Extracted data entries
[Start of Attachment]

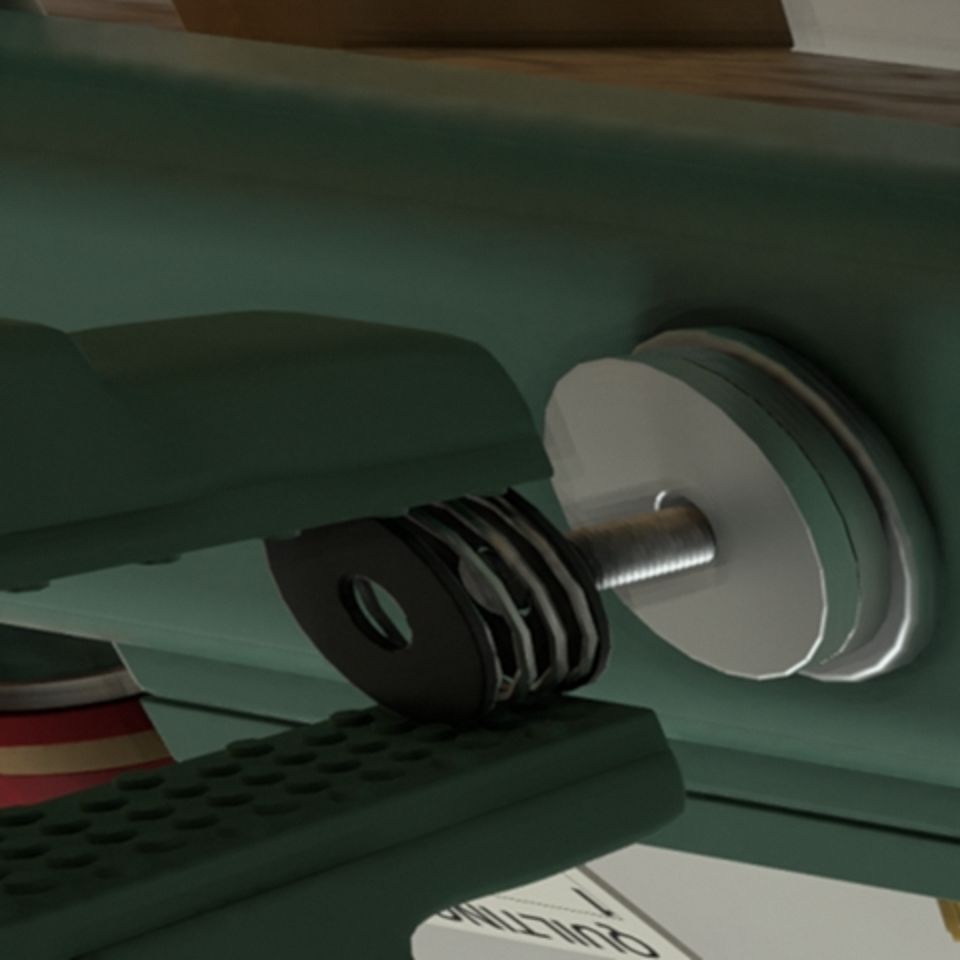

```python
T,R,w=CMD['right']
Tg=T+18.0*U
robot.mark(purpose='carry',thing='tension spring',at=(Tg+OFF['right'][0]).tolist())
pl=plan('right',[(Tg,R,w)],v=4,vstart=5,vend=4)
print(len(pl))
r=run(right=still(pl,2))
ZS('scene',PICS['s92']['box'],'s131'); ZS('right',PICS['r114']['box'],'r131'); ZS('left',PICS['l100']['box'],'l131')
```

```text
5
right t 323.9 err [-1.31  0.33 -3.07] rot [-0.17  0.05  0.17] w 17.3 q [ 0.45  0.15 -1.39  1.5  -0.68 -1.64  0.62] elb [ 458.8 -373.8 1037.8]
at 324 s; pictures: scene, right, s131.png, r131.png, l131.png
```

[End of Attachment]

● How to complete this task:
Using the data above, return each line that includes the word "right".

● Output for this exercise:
T,R,w=CMD['right']
robot.mark(purpose='carry',thing='tension spring',at=(Tg+OFF['right'][0]).tolist())
pl=plan('right',[(Tg,R,w)],v=4,vstart=5,vend=4)
r=run(right=still(pl,2))
ZS('scene',PICS['s92']['box'],'s131'); ZS('right',PICS['r114']['box'],'r131'); ZS('left',PICS['l100']['box'],'l131')
right t 323.9 err [-1.31  0.33 -3.07] rot [-0.17  0.05  0.17] w 17.3 q [ 0.45  0.15 -1.39  1.5  -0.68 -1.64  0.62] elb [ 458.8 -373.8 1037.8]
at 324 s; pictures: scene, right, s131.png, r131.png, l131.png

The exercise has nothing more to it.